An Austrian law student thought Facebook wasn't safeguarding his status updates and private chats from the spying U.S. government. So he took the company to Europe's highest court. And now thousands of U.S. companies have lost their shield against Europe's privacy police.

The Oct. 6 ruling by the Court of Justice of the European Union ended a 15-year-old agreement that enabled American companies to collect and store private data on European citizens. The decision to toss out the "Safe Harbour" agreement exposes more than 4,000 businesses, including such Minnesota giants as 3M, Ecolab and St. Jude Medical, to potential investigation by European government agencies that enforce privacy laws.

"This really was a bombshell in the world of data transfer and the ability of businesses to do what they need to do," said Mike Cohen, a principal at Gray Plant Mooty in Minneapolis, who advises companies on privacy law.

Despite that, no one expects the E.U. to set up a blockade on the transatlantic flow of data while governments and businesses scramble to work out new arrangements. But it reveals Europeans' higher expectation of privacy for the data they provide to companies, and their increasing alarm with how American businesses, knowingly or not, share it with others.

"They look at [privacy] as a fundamental right," Cohen said. "Here in the U.S., we look at data to monetize it."

Practices that Americans take for granted — mailing lists being shared, marketing pitches based on shopping behavior — are "mind-boggling" to Europeans, said William McGeveran, a law professor at the University of Minnesota. "When you talk to Europeans, they just can't believe all these businesses just swap information about what kind of customer you are."

That concern was the origin of the Safe Harbour agreement.
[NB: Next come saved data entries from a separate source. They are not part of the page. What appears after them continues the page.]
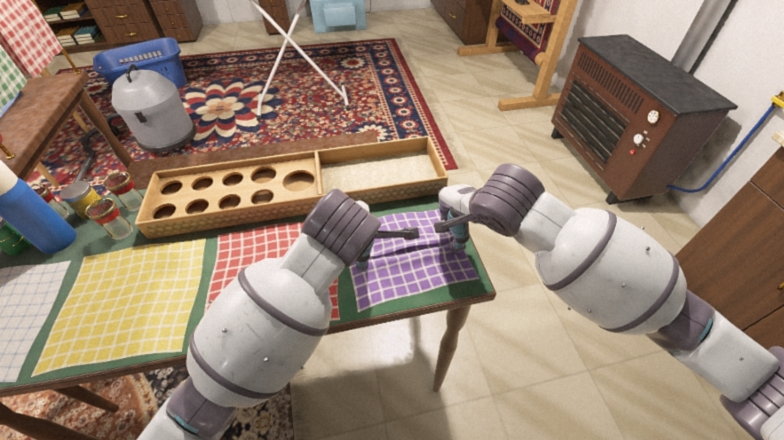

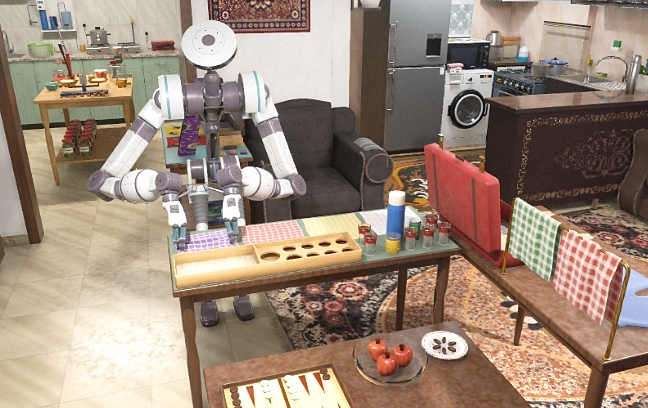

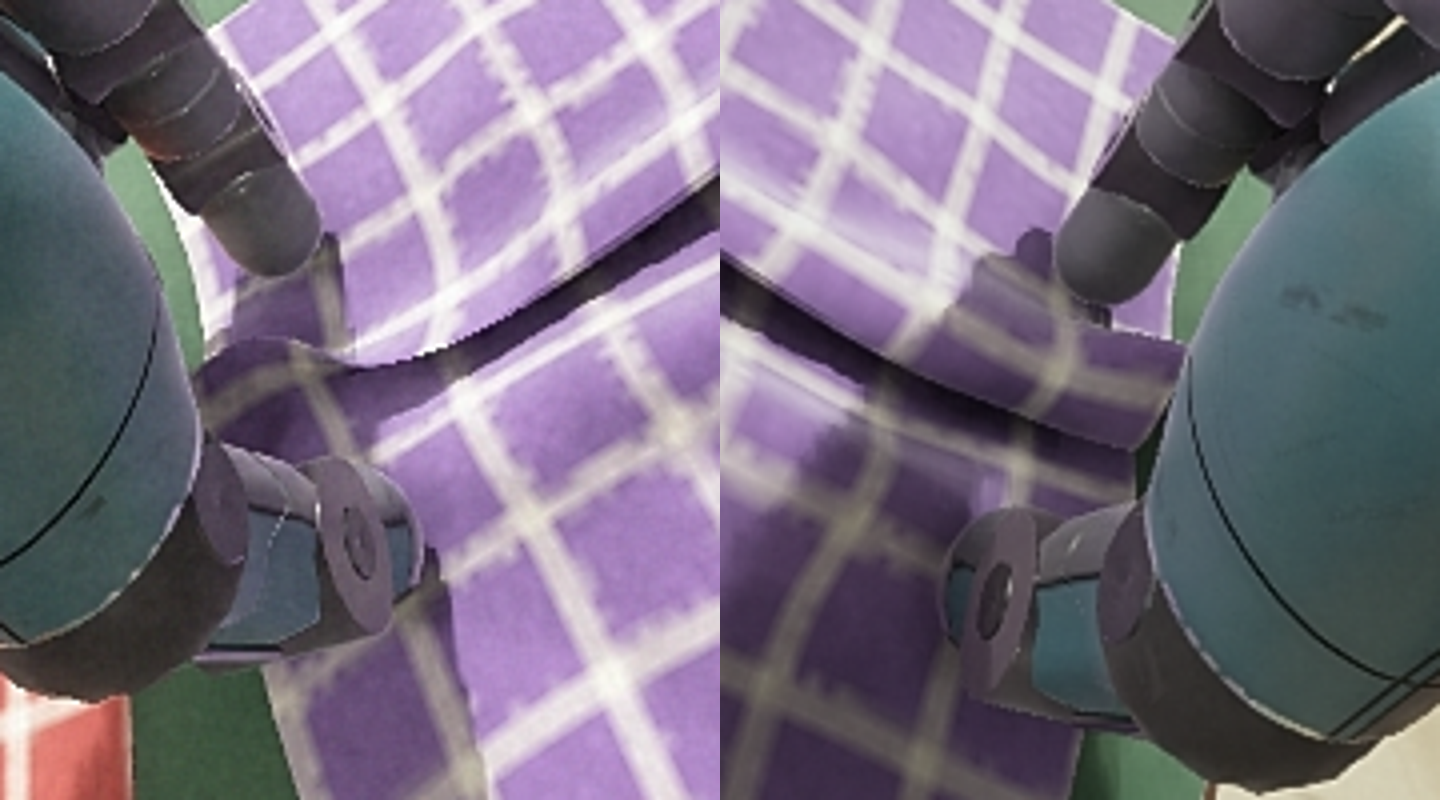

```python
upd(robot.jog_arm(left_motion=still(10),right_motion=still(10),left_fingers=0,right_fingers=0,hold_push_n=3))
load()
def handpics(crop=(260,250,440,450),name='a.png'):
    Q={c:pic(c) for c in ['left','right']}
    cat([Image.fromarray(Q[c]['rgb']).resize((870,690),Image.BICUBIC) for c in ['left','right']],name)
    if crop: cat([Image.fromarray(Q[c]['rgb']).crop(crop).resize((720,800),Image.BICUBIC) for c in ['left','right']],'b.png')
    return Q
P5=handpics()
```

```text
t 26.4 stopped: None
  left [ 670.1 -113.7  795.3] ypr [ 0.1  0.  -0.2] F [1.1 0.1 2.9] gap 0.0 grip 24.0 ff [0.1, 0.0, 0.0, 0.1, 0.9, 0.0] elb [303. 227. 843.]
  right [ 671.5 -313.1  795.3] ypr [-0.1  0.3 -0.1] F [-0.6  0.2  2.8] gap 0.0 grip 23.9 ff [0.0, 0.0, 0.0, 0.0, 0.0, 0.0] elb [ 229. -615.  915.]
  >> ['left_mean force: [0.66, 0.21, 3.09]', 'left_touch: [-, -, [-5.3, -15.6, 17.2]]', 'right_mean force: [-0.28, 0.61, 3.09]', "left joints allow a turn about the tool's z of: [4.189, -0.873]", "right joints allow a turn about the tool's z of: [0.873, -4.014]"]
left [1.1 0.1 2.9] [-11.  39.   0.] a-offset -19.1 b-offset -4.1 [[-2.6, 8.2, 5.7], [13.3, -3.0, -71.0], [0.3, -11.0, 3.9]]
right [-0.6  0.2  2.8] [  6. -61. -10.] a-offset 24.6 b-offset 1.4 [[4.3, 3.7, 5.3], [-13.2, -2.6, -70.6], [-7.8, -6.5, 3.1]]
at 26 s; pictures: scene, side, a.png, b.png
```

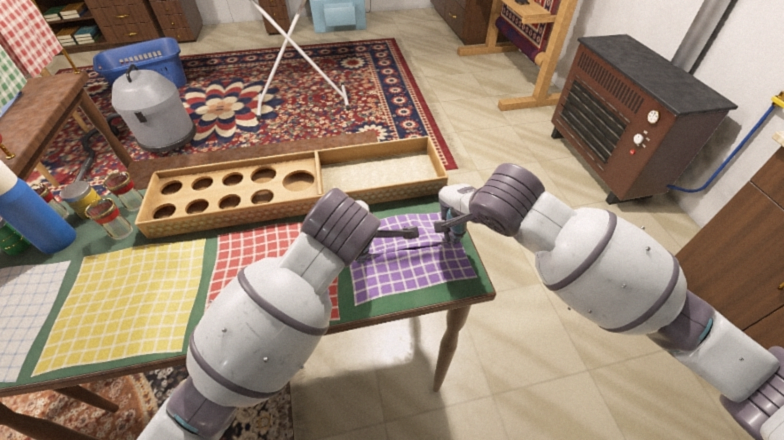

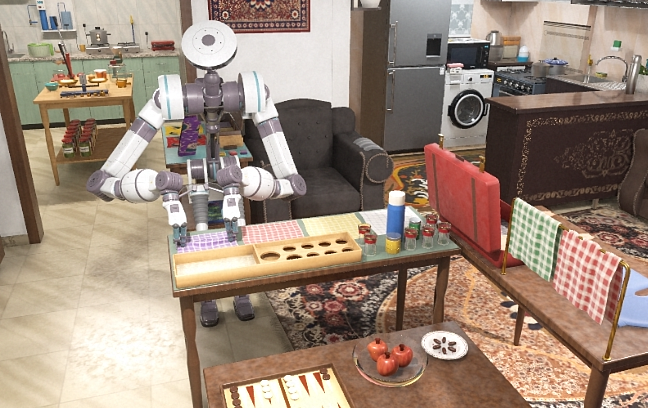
In 2000, the E.U. decided U.S. laws did not adequately protect information on European customers, employees and others. But individual companies could certify that they would abide by European standards of data security.
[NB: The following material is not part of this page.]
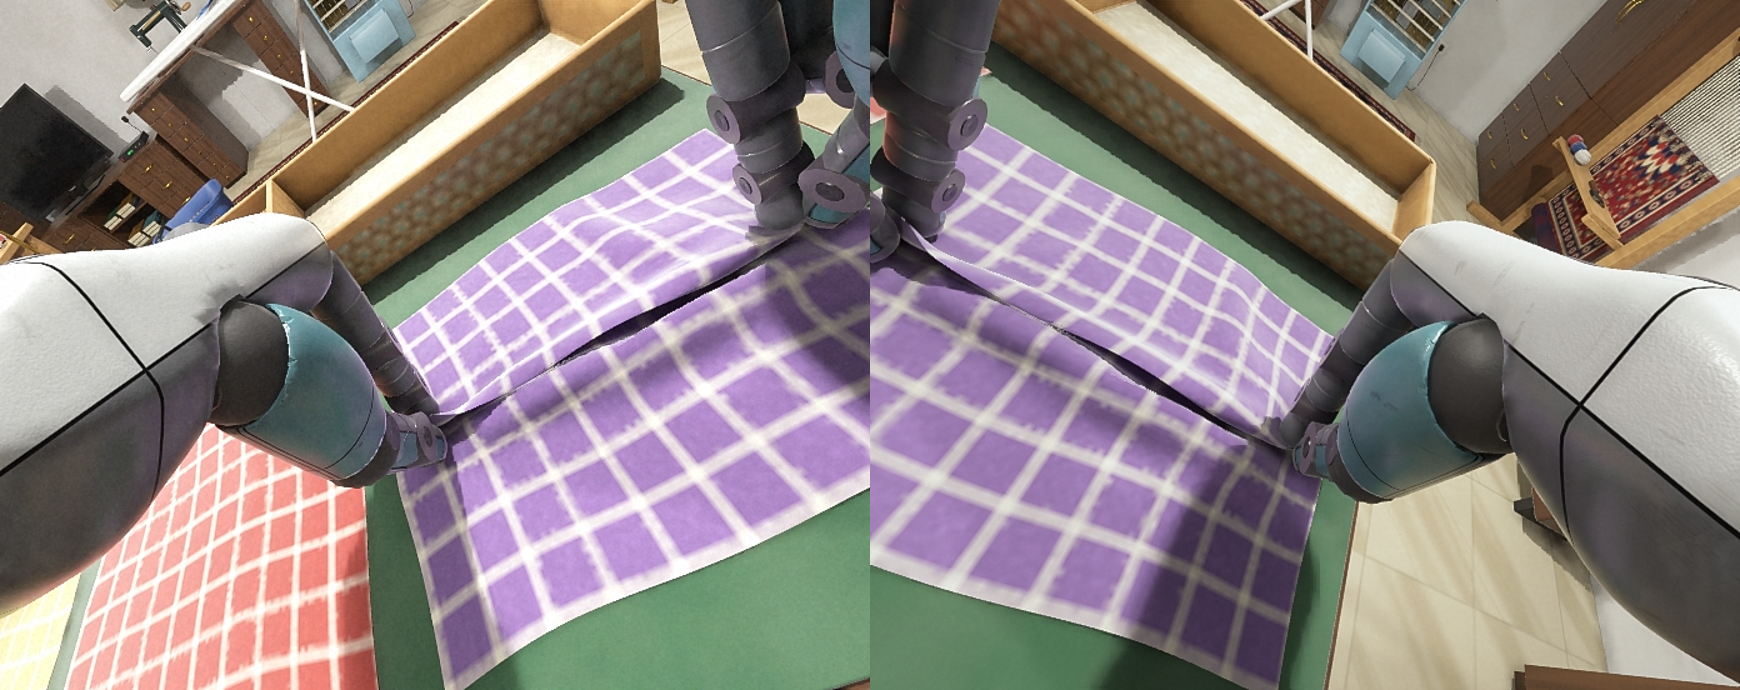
McGeveran said the ruling in the Safe Harbour case is consistent with the court's 2014 decision that Europeans have a "right to be forgotten," a ruling that forced Google to delete links to information about individuals if they can show the sites are irrelevant or outdated. European countries also have government agencies, called data protection authorities, that enforce violations of privacy laws.

The current controversy began when the Austrian student, Max Schrems, was studying in California a few years ago, according to a recent New York Times profile. Schrems told the Times that a Silicon Valley executive visited his class and seemed to have little regard for Europe's laws on data privacy.

Those laws allow private citizens to get the information companies hold on them, so Schrems requested his own data from Facebook. He was shocked to find the company had a complete record of everything he had done on Facebook from the moment he registered, including data that he had deleted.

In spring 2013, Edward Snowden's revelations of massive surveillance by the National Security Agency (NSA) prompted Schrems to file a complaint against Facebook in Ireland, where its European operations are based. Schrems argued that Facebook could not keep his data safe from the NSA and other unauthorized users once it was stored on U.S. servers.

The ruling from Europe's high court made Schrems, 28, a celebrity among privacy campaigners and earned him a congratulatory tweet from Snowden.

The sensitivity to U.S. spying on Europeans is somewhat baffling, given recent moves in France and other European countries to increase surveillance of its citizens, McGeveran said.

It's also ironic that the watershed privacy ruling emerges from posts on Facebook, where "friends" feel compelled to document every meal, bike ride and goofy argument with their toddlers, rather than sensitive information handed over to a bank or medical clinic.

For all their obsession with privacy, Europeans are more accustomed than Americans to sharing certain things about themselves. Job applicants routinely offer their ages, marital status and religion to potential employers, all of which U.S. employers are prohibited from asking due to anti-discrimination laws, McGeveran said.

Meanwhile, Europeans are quite open about something that most Americans avoid in public: nudity.

"There are topless beaches all over the place," McGeveran said.